The Nest acquisition will give Google a boost in the consumer hardware market, with Nest’s sleek, intuitive, and simple-yet-futuristic designs and technology. The devices monitor your home and communicate with each other. You can access and control your devices via an app on your tablet or smartphone so you’ll always know what’s going on in your home.

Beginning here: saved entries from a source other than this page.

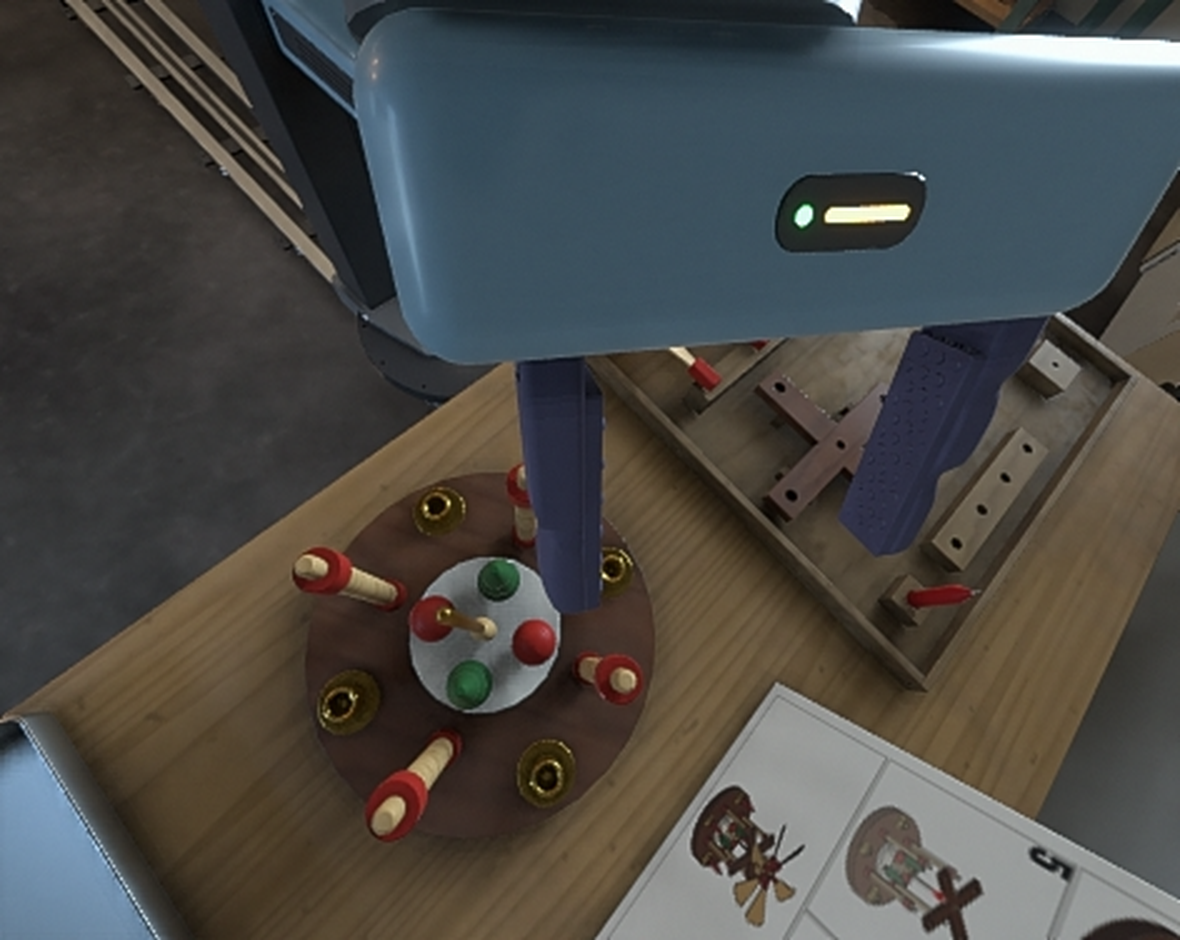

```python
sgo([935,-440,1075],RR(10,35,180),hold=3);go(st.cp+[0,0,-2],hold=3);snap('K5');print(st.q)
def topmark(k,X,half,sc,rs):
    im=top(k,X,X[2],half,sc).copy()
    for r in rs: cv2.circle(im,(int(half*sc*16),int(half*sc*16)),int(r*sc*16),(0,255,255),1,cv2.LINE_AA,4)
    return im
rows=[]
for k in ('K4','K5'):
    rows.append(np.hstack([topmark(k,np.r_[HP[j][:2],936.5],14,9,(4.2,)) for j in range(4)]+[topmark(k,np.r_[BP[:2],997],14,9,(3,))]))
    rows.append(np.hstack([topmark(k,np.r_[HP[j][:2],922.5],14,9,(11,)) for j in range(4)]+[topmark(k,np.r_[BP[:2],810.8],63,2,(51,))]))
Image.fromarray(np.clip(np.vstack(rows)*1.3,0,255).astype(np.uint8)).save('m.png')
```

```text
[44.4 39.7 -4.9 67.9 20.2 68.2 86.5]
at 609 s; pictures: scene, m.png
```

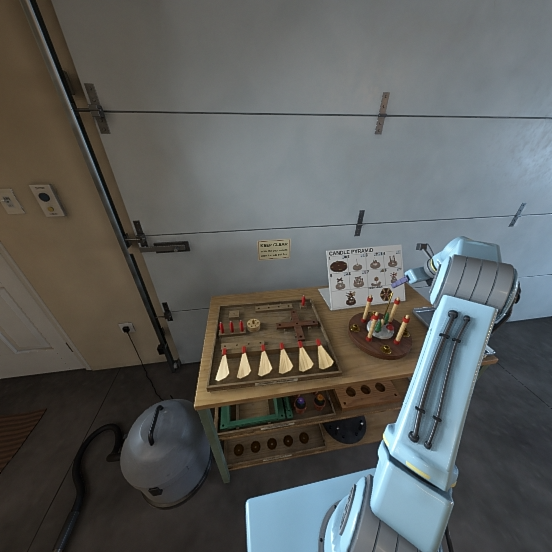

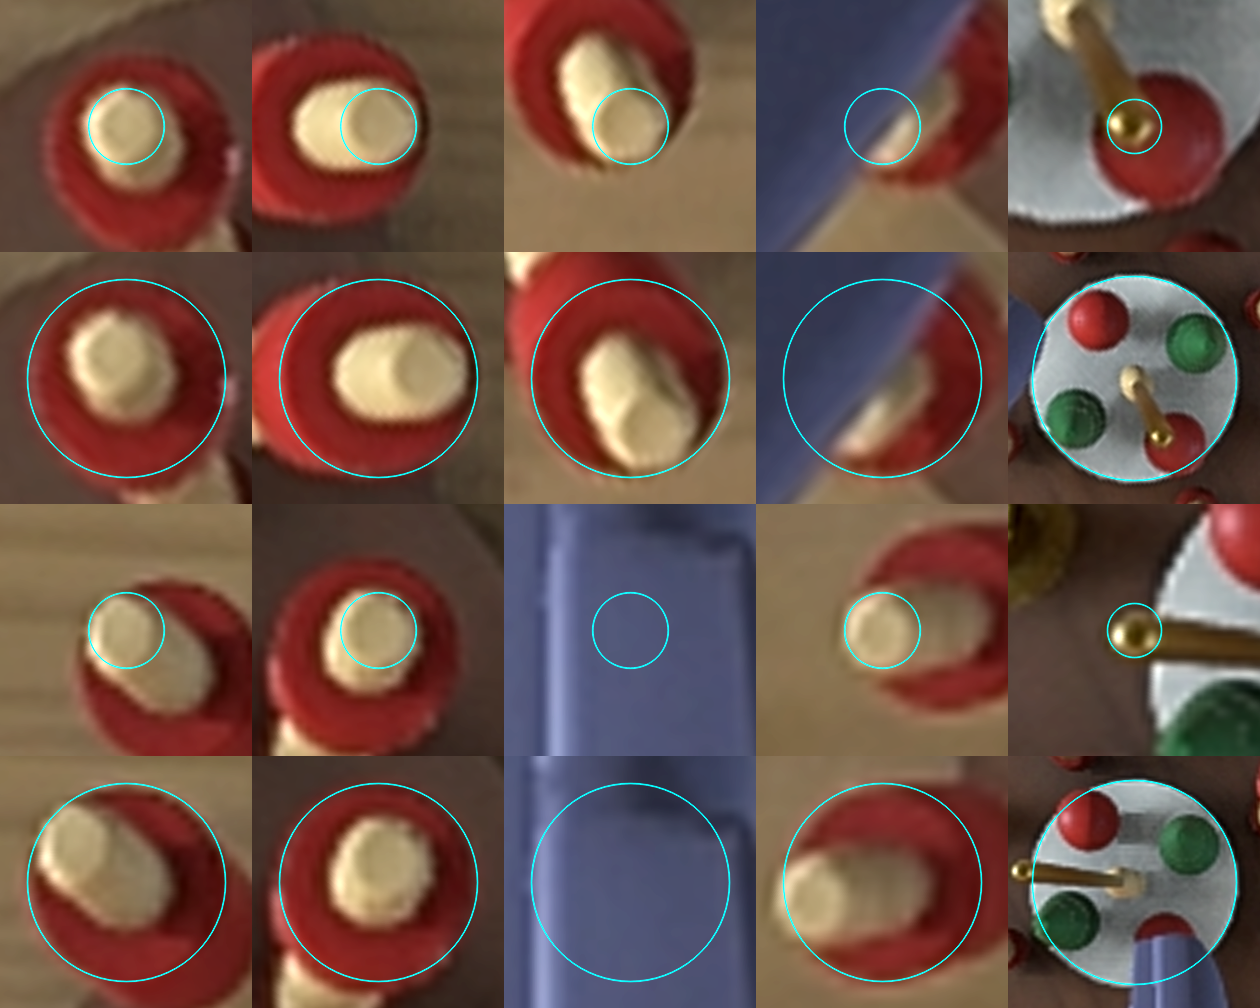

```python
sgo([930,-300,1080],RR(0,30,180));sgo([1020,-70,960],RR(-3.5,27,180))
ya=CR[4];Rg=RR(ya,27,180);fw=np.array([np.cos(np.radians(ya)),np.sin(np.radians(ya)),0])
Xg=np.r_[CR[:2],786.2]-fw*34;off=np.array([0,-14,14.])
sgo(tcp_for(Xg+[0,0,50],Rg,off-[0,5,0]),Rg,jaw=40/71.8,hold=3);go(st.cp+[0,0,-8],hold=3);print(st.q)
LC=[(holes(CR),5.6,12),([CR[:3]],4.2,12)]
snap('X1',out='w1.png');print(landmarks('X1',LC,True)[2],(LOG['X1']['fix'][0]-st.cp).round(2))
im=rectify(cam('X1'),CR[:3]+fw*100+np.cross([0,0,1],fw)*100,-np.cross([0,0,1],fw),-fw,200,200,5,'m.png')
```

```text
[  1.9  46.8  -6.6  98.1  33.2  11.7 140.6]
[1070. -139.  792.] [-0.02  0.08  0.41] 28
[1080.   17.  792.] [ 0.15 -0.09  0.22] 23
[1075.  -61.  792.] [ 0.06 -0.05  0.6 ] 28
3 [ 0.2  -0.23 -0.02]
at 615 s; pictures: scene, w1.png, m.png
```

Although relatively small in size as a company, Nest presents huge opportunity and Google is betting on it paying off. In the official press release, Larry Page wrote, “Nest’s founders, Tony Fadell and Matt Rogers, have built a tremendous team that we are excited to welcome into the Google family. They’re already delivering amazing products you can buy right now – thermostats that save energy and smoke/CO alarms that can help keep your family safe. We are excited to bring great experiences to more homes in more countries and fulfill their dreams!”
MAINTAINING ITS IDENTITY
As Nest forges ahead into 2014, it does so with the full weight and power of Google behind it. Don’t expect things to change drastically, though. Rest assured, it’s not going to be swallowed up by Google.
Fadell addressed such concerns in his blog post, stating, “Nest will continue to be Nest, with its own distinct brand identity. We will continue to reimagine and reinvent the unloved products that proliferate in our homes, just as we have since we started. We are simply going to get our products into the hands of people around the world – faster.”
With a $3.2 billion nest egg, one could imagine they’re well positioned to do exactly that.